Schalke ist mehr als ein Fußballverein – es ist ein Gefühl, sagen viele Fans. Doch Gefühle zahlen keine Zinsen. Der aktuelle Halbjahresbericht zeigt: wirtschaftlich schlägt sich der Club achtbar, aber die Risiken bleiben groß. Zwischen Events, Transfers und Genossenschaftsgeist bleibt die Frage: Reicht das für eine nachhaltige Sanierung?
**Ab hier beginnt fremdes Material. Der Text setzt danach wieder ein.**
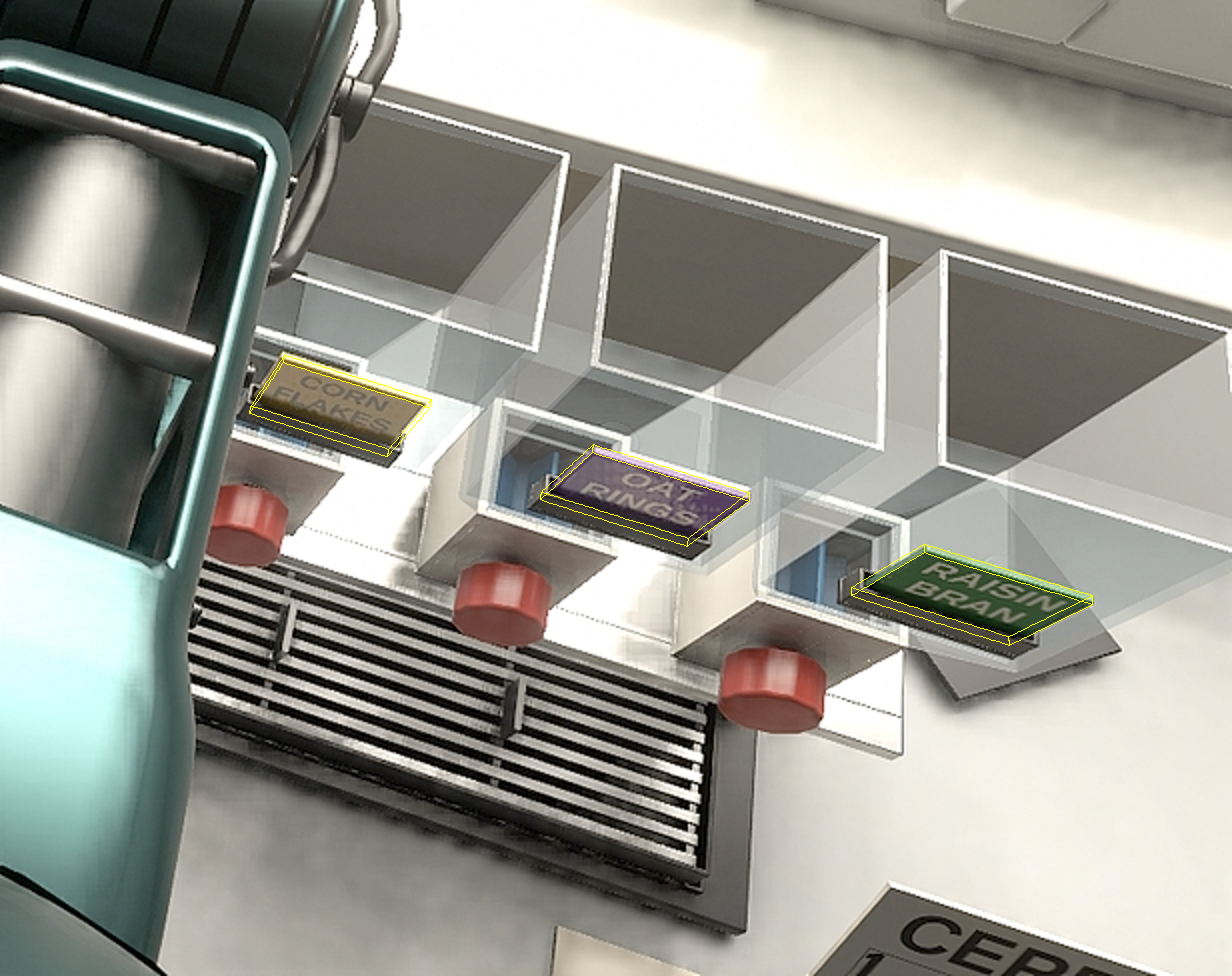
Eine schwarze Null, die keiner erwartet hat
Die Schlagzeile des Zwischenberichts ist schnell gefunden: Ein Konzerngewinn von rund 6,6 Mio. Euro. Nach Jahren der Verluste klingt das fast zu gut, um wahr zu sein. Und tatsächlich: Hinter dem Überschuss steckt ein hoher Einmaleffekt. Rund 15 Mio. Euro stammen aus Gewinnen aus dem Abgang von Vermögensgegenständen, wie in der Kapitalflussrechnung ersichtlich ist. Das betrifft vor allem Transfererlöse und Verkäufe von Anlagevermögen – also klassische Sondereffekte, die nicht regelmäßig wiederkehren.
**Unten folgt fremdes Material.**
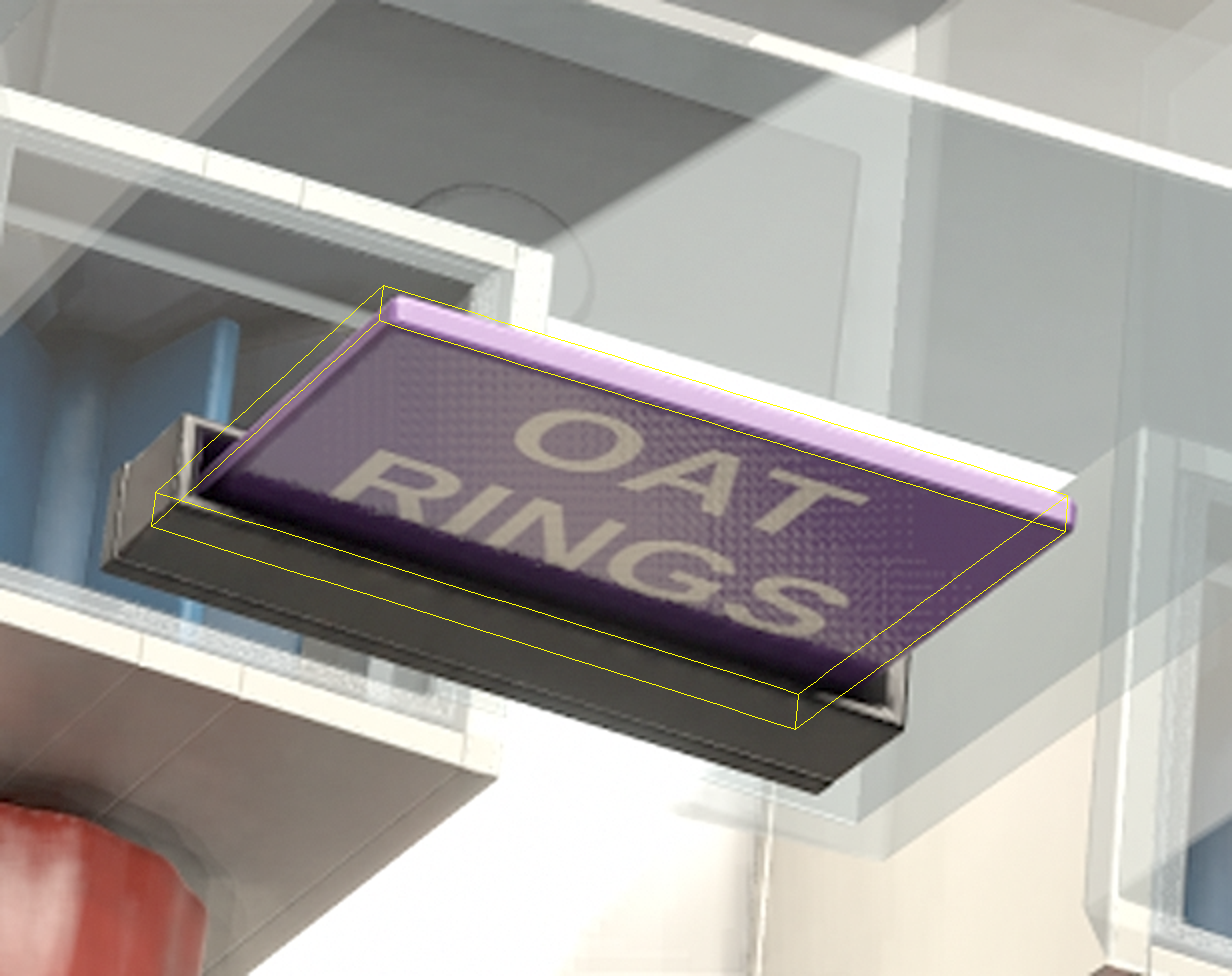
Rechnet man diese heraus, sähe das Ergebnis deutlich trüber aus. Der operative Verlust bleibt bestehen – ebenso wie die finanzielle Abhängigkeit von Verkäufen. Auch der operative Cashflow bestätigt das: Mit -4,2 Mio. Euro bleibt das Tagesgeschäft klar im Minus. Einnahmen aus Spielbetrieb, Catering und Sponsoring reichten nicht aus, um die laufenden Ausgaben zu decken. Die Liquidität schrumpfte deutlich – der Finanzmittelfonds fiel von rund 8,7 auf 4,2 Mio. Euro.
Hoffnungsträger Genossenschaft?
Ein strukturelles Highlight sticht heraus: die neu gegründete Fördergenossenschaft „Auf Schalke eG“. Über sie sollen Fans den Verein mit Eigenkapital stärken – ein ungewöhnlicher, aber solidarischer Weg. Seit Jahresbeginn können Mitglieder Anteile erwerben, je 250 Euro das Stück. Tausende Schalker haben bereits mitgemacht. Ob das reicht, um die wirtschaftliche Wende zu schaffen, bleibt abzuwarten.
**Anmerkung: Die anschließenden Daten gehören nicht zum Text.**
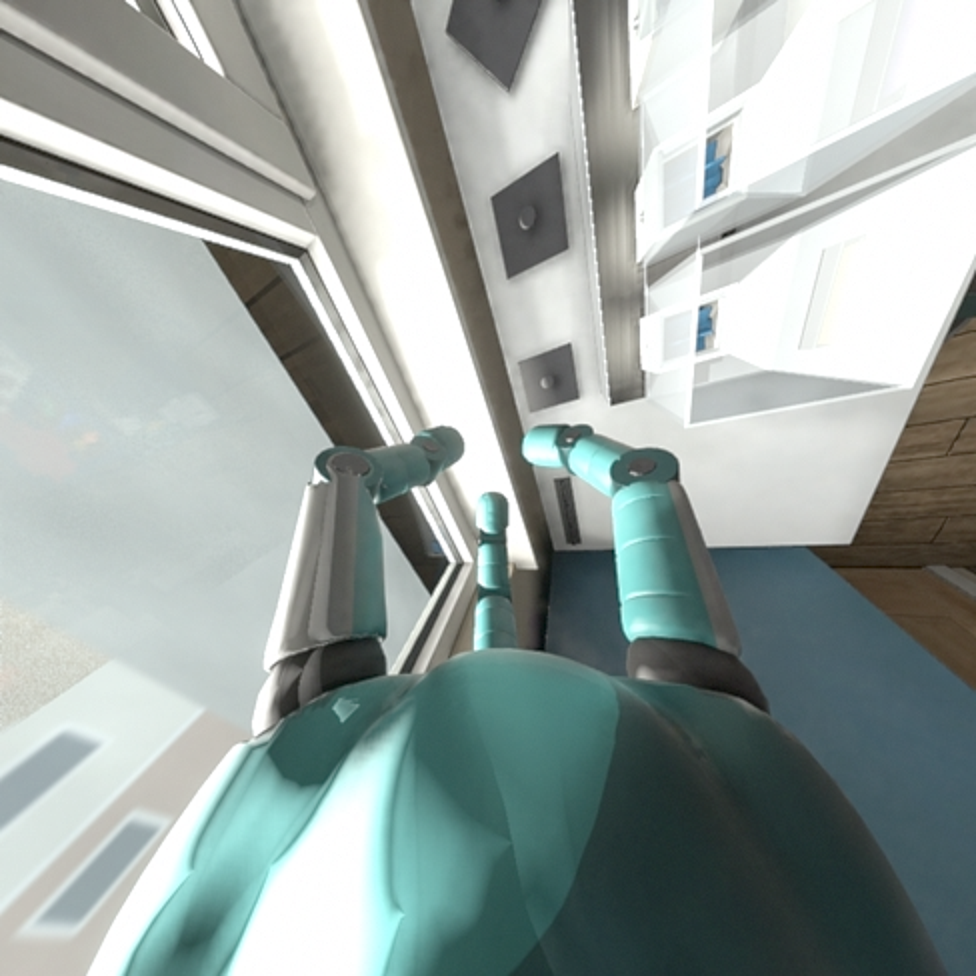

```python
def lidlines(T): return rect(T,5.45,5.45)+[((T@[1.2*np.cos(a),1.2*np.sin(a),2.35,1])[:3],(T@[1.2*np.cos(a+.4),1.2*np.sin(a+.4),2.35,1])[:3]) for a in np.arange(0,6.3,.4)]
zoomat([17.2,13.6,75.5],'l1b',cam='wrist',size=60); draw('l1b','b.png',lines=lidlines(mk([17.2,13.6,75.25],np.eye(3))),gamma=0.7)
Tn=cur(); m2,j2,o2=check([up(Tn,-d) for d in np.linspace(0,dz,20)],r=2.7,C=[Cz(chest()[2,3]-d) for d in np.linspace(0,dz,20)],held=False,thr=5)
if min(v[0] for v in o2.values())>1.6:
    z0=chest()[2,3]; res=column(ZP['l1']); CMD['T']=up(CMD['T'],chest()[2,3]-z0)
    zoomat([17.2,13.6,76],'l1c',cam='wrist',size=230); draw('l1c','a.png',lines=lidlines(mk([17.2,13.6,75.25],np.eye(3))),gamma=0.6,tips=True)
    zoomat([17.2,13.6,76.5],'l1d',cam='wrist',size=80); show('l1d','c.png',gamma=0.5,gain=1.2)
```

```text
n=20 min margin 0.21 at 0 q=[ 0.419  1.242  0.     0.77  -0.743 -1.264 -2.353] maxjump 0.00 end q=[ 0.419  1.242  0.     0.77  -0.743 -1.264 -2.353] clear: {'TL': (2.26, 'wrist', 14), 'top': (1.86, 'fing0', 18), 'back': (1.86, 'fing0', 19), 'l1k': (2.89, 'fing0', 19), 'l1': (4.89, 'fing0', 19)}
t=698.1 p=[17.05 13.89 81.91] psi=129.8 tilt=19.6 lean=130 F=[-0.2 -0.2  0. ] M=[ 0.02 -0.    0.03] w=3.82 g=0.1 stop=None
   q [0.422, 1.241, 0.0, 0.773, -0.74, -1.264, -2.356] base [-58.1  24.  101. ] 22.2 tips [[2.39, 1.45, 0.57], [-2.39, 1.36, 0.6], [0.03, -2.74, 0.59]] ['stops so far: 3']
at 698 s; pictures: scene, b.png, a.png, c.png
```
Was nicht in der Bilanz steht: der Druck steigt
Auch wenn der Konzernabschluss solide aussieht – die wirtschaftliche Realität bleibt angespannt. Rund 16 Mio. Euro müssen jährlich für Zins und Tilgung aufgebracht werden. Das lässt wenig Spielraum für sportliche Investitionen. In der 2. Bundesliga steigen die finanziellen Risiken mit jedem Jahr – der Aufstieg ist nicht nur sportlich, sondern auch wirtschaftlich Pflicht.
Hinzu kommt: Der Verein weist weiterhin kein positives Eigenkapital aus. Der „nicht durch Eigenkapital gedeckte Fehlbetrag“ beläuft sich auf knapp 100 Mio. Euro – ein deutlicher Warnhinweis für Gläubiger und Mitglieder.
Und mein Senf dazu
Schalke 04 überrascht mit einem positiven Ergebnis – doch wie nachhaltig ist dieser Gewinn? Wer genau hinschaut, erkennt: Die wirtschaftliche Gesundung steht auf wackligen Beinen. Ohne Sondereffekte wäre die Bilanz tiefrot. Der operative Cashflow ist negativ, die Schulden bleiben hoch, und echte Rücklagen gibt es nicht.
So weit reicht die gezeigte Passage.